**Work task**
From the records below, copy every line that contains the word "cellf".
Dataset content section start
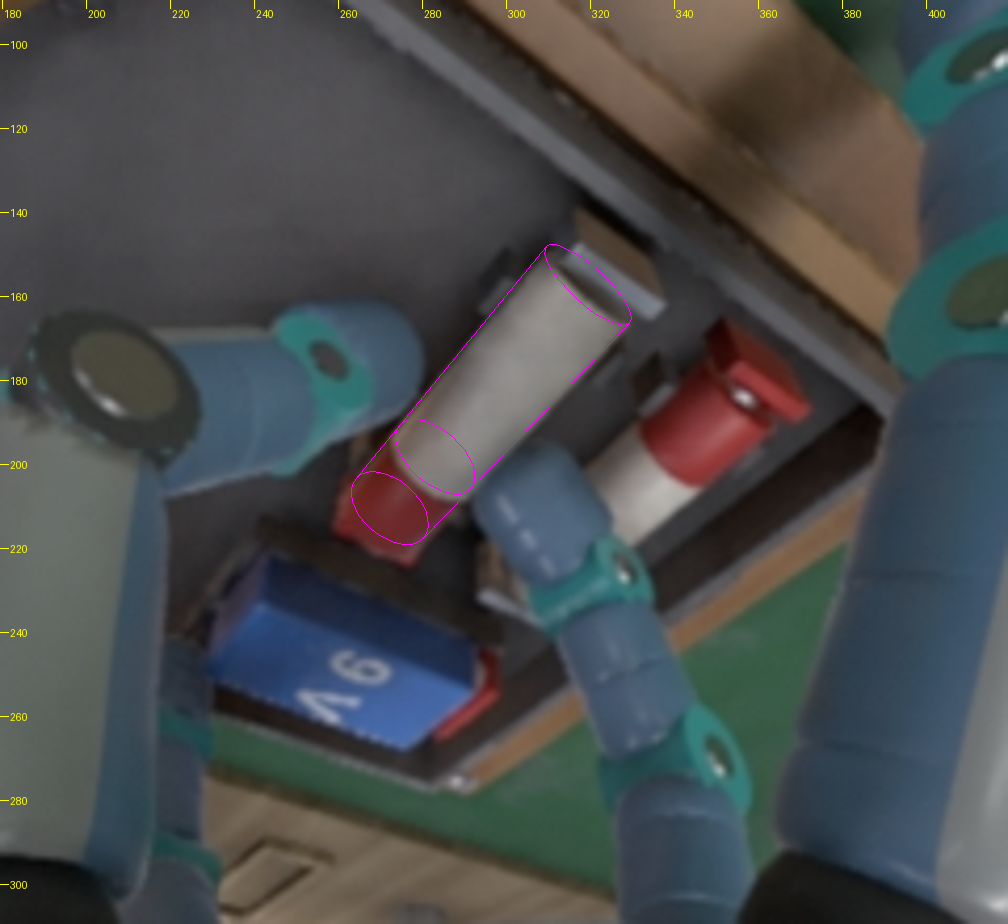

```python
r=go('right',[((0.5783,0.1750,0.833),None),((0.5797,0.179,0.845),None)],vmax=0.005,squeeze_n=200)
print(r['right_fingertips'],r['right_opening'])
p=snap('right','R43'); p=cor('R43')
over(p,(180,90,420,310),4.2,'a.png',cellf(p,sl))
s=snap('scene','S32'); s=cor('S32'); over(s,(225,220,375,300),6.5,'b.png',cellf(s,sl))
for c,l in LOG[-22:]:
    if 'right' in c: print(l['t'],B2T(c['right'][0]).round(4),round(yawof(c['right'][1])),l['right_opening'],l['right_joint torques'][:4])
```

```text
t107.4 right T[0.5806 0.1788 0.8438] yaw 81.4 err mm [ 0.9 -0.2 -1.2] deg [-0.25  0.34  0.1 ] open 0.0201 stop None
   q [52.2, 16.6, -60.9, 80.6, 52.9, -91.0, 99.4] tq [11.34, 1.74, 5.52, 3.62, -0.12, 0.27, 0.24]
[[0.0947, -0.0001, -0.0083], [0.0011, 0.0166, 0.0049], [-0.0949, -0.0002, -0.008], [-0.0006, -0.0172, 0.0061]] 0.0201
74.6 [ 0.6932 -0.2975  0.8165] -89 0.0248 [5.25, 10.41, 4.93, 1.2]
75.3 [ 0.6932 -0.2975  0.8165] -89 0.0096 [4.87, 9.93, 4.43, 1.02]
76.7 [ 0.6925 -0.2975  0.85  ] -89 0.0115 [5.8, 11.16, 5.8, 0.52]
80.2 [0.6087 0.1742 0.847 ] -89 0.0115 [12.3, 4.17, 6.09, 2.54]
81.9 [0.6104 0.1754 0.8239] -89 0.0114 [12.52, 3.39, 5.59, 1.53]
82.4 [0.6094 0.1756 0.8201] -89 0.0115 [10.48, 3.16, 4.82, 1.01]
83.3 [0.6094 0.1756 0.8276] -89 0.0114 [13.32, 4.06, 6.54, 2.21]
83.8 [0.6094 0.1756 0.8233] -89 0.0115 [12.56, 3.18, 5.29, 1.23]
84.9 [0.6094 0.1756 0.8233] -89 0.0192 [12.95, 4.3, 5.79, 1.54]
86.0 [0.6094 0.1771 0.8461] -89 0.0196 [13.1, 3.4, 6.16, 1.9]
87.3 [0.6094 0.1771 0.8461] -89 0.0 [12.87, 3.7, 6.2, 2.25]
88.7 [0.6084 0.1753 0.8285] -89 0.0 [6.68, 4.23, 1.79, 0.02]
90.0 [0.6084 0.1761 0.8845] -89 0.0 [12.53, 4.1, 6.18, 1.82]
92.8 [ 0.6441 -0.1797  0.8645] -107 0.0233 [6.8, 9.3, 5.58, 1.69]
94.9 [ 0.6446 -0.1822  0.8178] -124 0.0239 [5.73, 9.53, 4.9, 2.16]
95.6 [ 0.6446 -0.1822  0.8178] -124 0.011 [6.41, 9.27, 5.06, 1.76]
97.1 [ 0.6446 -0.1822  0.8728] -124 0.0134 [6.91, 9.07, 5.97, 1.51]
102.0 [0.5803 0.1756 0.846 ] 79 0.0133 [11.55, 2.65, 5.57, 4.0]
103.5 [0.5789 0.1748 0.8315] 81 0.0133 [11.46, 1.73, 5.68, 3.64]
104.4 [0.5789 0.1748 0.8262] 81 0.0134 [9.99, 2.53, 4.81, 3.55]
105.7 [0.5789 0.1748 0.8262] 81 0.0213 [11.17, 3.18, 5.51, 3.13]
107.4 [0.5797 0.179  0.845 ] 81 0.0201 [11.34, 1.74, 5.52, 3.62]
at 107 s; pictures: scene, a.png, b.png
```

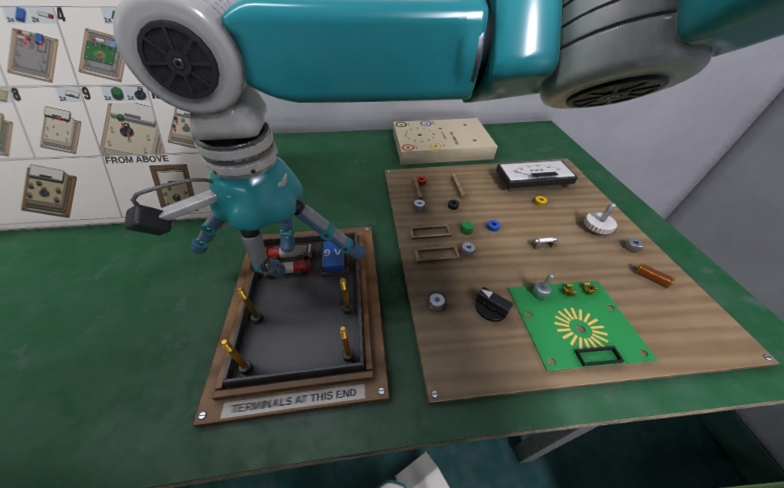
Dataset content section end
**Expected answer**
over(p,(180,90,420,310),4.2,'a.png',cellf(p,sl))
s=snap('scene','S32'); s=cor('S32'); over(s,(225,220,375,300),6.5,'b.png',cellf(s,sl))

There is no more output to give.